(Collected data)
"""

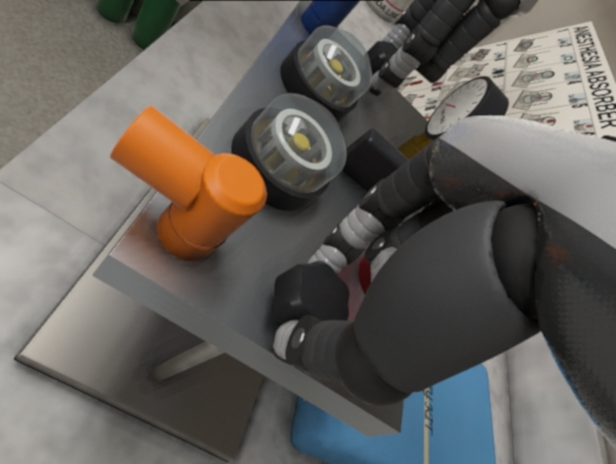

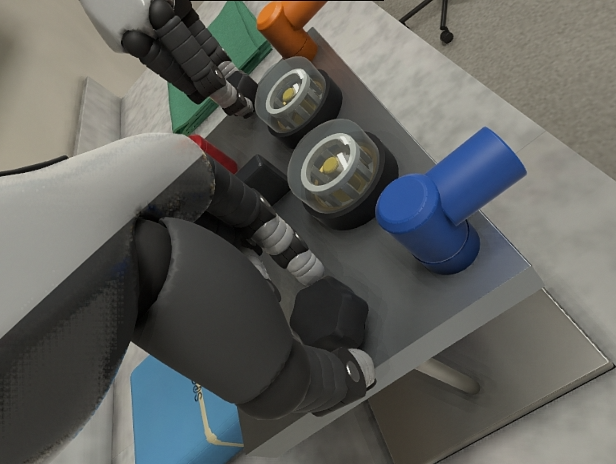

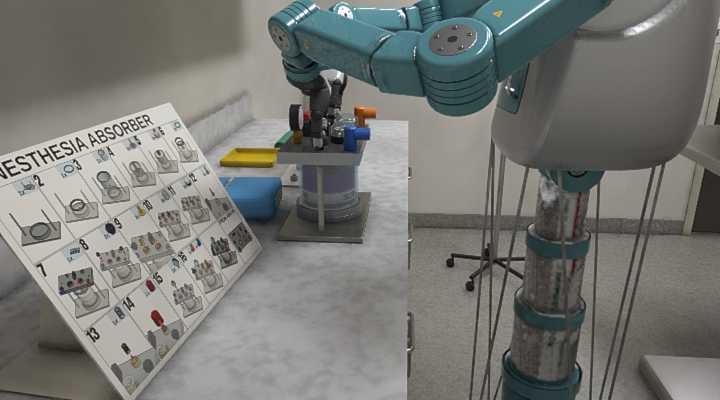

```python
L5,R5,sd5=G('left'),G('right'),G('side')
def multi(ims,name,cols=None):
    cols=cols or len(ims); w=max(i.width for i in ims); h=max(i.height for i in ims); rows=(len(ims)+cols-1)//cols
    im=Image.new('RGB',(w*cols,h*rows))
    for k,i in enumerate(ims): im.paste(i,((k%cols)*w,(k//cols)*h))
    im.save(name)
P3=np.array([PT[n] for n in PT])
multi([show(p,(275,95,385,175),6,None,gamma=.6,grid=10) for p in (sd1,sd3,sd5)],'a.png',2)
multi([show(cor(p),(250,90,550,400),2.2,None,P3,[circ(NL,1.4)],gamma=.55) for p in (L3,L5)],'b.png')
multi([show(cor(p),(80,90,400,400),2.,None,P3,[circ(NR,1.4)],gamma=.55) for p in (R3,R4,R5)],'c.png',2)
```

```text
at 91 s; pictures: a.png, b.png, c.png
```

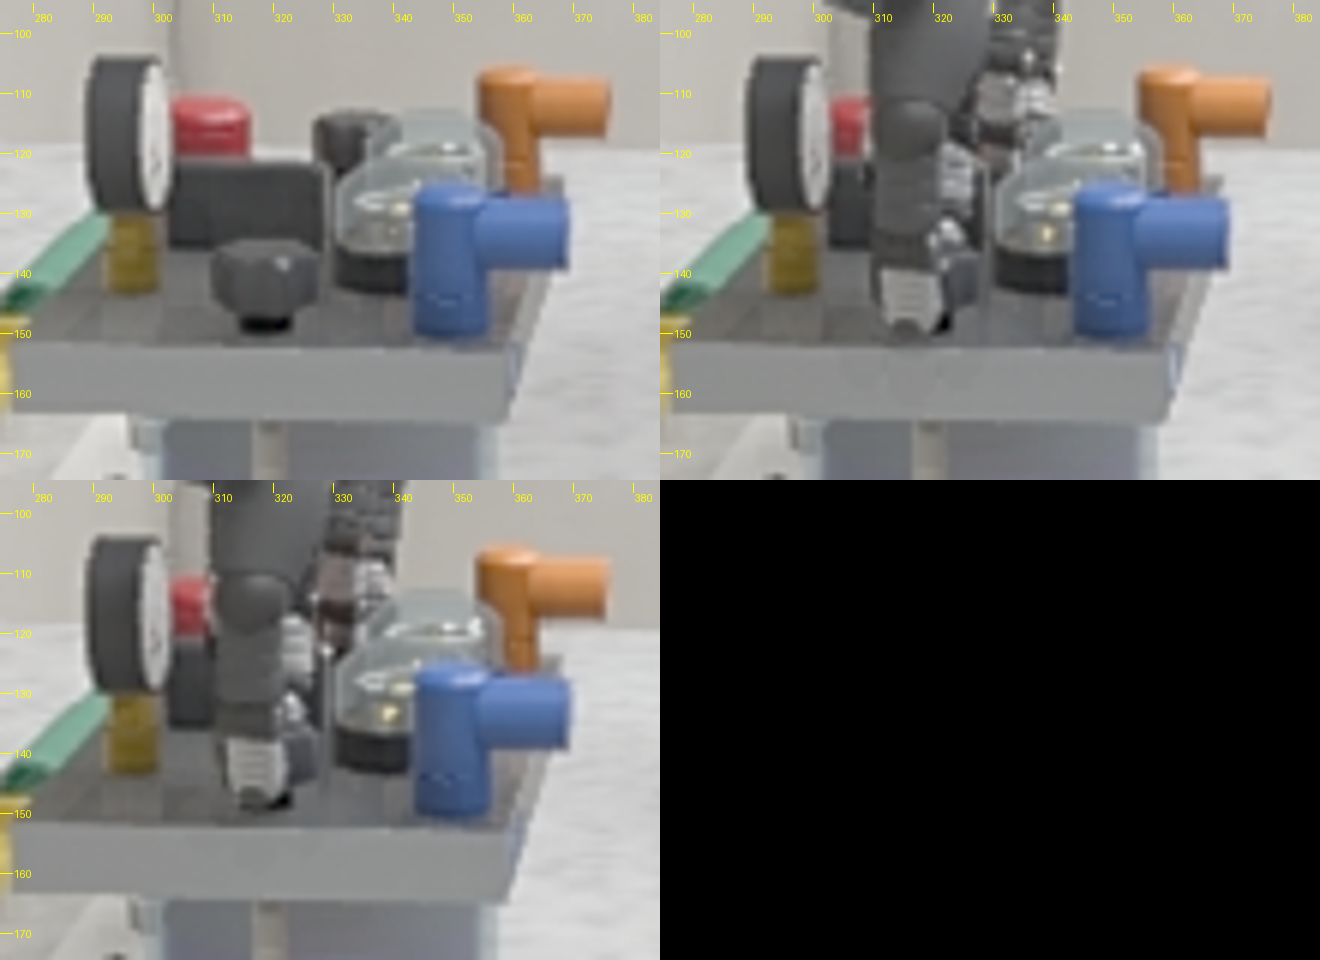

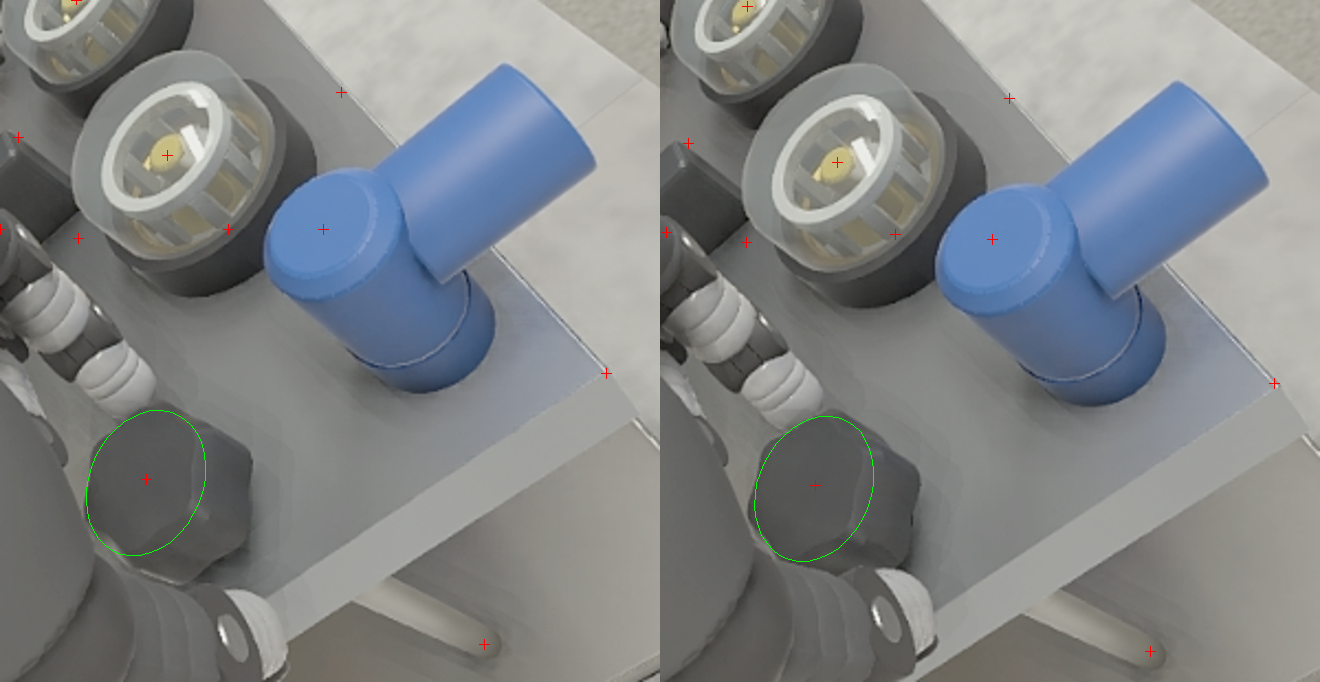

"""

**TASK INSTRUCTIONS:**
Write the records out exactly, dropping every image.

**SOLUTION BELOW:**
```python
L5,R5,sd5=G('left'),G('right'),G('side')
def multi(ims,name,cols=None):
    cols=cols or len(ims); w=max(i.width for i in ims); h=max(i.height for i in ims); rows=(len(ims)+cols-1)//cols
    im=Image.new('RGB',(w*cols,h*rows))
    for k,i in enumerate(ims): im.paste(i,((k%cols)*w,(k//cols)*h))
    im.save(name)
P3=np.array([PT[n] for n in PT])
multi([show(p,(275,95,385,175),6,None,gamma=.6,grid=10) for p in (sd1,sd3,sd5)],'a.png',2)
multi([show(cor(p),(250,90,550,400),2.2,None,P3,[circ(NL,1.4)],gamma=.55) for p in (L3,L5)],'b.png')
multi([show(cor(p),(80,90,400,400),2.,None,P3,[circ(NR,1.4)],gamma=.55) for p in (R3,R4,R5)],'c.png',2)
```

```text
at 91 s; pictures: a.png, b.png, c.png
```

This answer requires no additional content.